Insisto e insistiré, que si se llega a un acuerdo, bien venido sea; pero debe advertirse que lo normal es que los cónyuges traigan al procedimiento todo el odio contenido durante años; o el ejercicio de una mediata venganza, después haber soportado desprecios y vejaciones, o cualquier otras situaciones que afecten de manera importante a la esfera interna de la parte; cuando no, conductas decididamente seviciacas. Ni que decir tiene que en el caso de violencia de entre las partes, la situación deberá plantearse de otra manera.

Por todo ello, nos viene a la mente, que lo que jurídicamente determina el matrimonio, es el sentido de unidad; que entendemos que en el presente momento debemos resaltar una vez mas.

Tal sentido de unidad se desprende tanto si estamos en presencia de un matrimonio civil como si se ha contraído en forma religiosa Por ello, entendemos, que el matrimonio esta regido, entre otros, por los siguientes aspectos:

  • Igualdad en derechos y deberes, lo que se reconoce es una igualdad dentro del ámbito matrimonial, no pudiendo quedar supeditado uno de los cónyuges respecto del otro.
  • Guardarse fidelidad.
  • Deber de respetarse y socorrerse mutuamente.
  • Actuar en el interés de la familia

Desde el punto de vista del matrimonio civil, los artículos 66 al 70 del Código Civil, perfilan los derechos y deberes de los cónyuges, tales la igualdad ente ambos, la ayuda, el concepto de familia, la obligación de vivir juntos o la fijación de domicilio; etc…

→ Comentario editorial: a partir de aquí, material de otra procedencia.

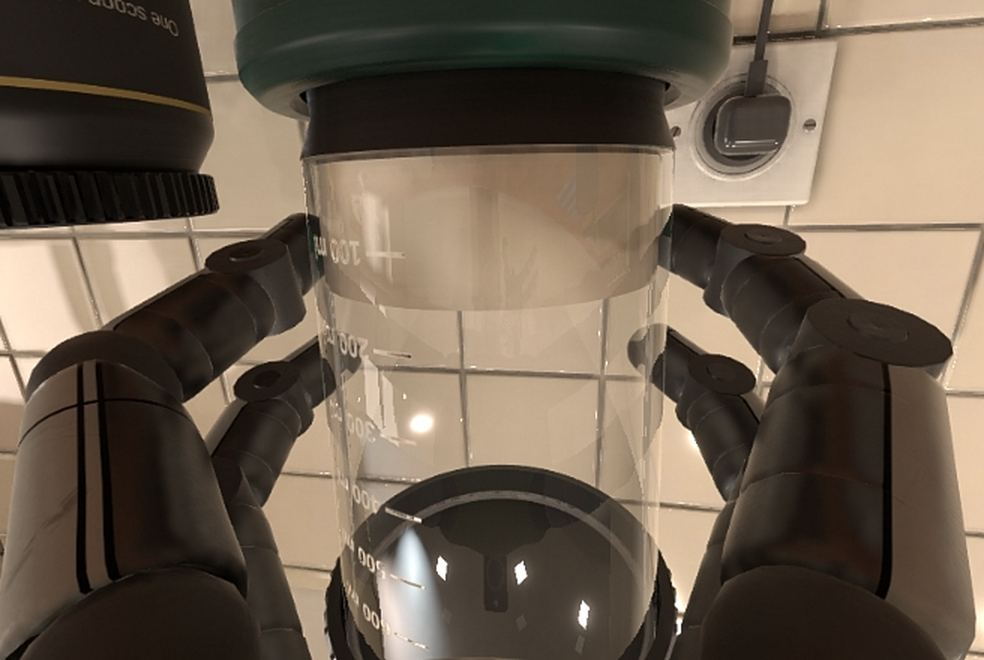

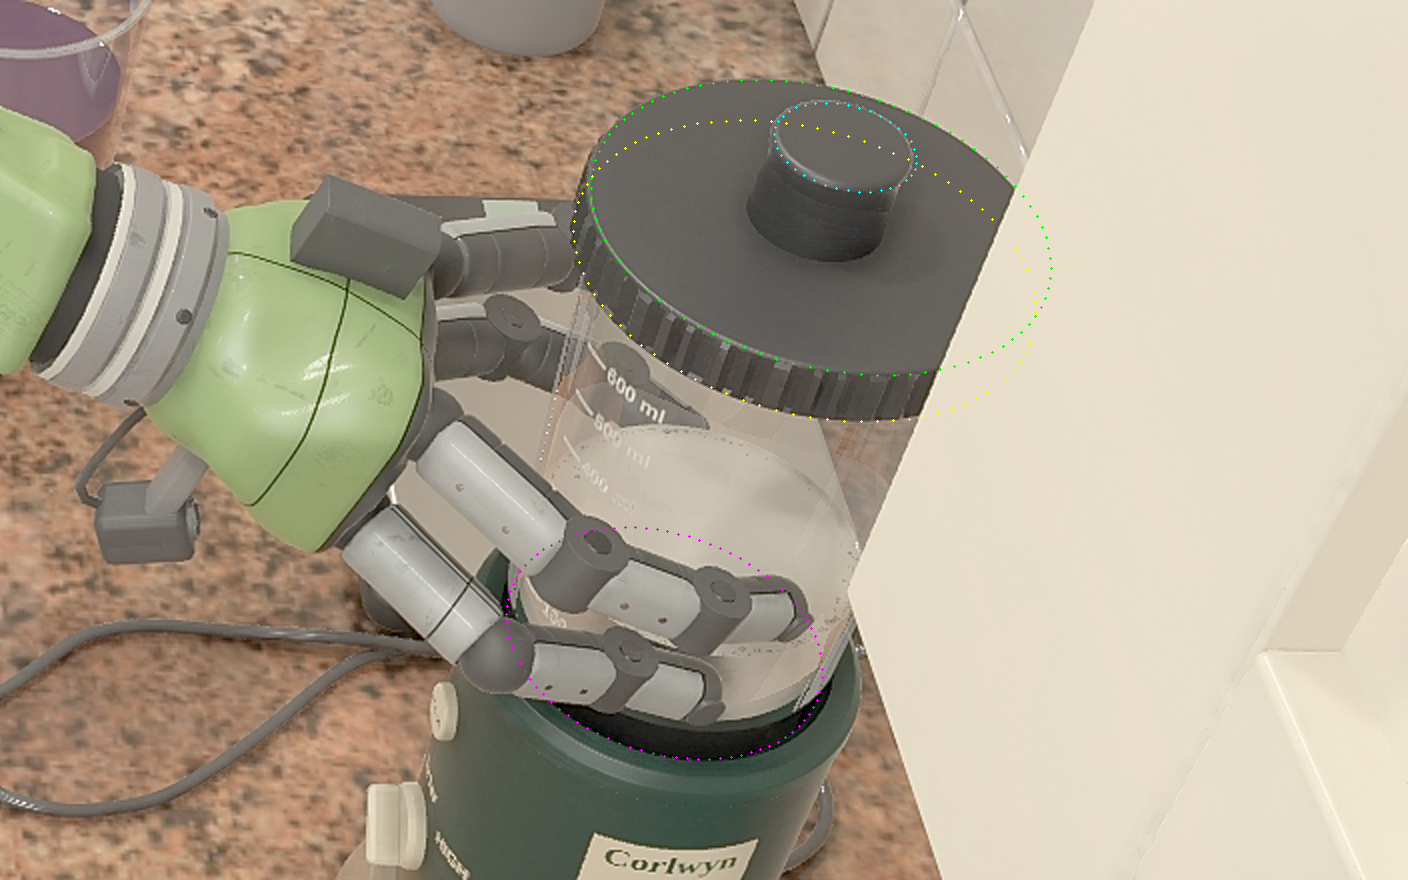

En cuanto al matrimonio canónico, consistente, en una la alianza matrimonial, por la que el hombre y la mujer constituyen entre sí un consorcio de toda la vida, ordenado por su misma índole natural al bien de los cónyuges y a la generación y educación de la prole, , así dispone el Cánon 1055.

Desde otro punto de vista, puede advertirse, de la simple lectura de los cánones siguientes que en el Código de Derecho Canónico tanto el hombre como la mujer aparecen contemplados desde un plano de igualdad, como lo demuestra el hecho de que jamás se hace referencia al varón por una parte y a la mujer por otra, pues siempre se hace alusión, una y otra vez a los cónyuges, como unidad. Además, como venimos manteniendo, se demuestra tal extremo en el Cánon 1061, párrafo primero, cuando se mantiene “….mediante el cual (se refiere al matrimonio) los cónyuges se hacen una sola carne. “

Cuando tenemos redactado el presente escrito me llega la noticia de que, España es el cuarto país de la Unión Europea en el que se produjeron más separaciones y divorcios durante el año 2012. De cada diez matrimonios contraídos en Europa, siete se rompieron en nuestro país, en tanto que en el resto de Europa, de cada 10 matrimonios, se rompieron, cinco.

En el año 2012, se produjeron en España,104.262 rupturas matrimoniales; un 150 más que en el año 2002 en el que las rupturas ascendieron a 41.7621; en Europa ha aumentado el número de divorcios; un 4%, sobre todo, como consecuencia del incremento de divorcios que se produjeron en España.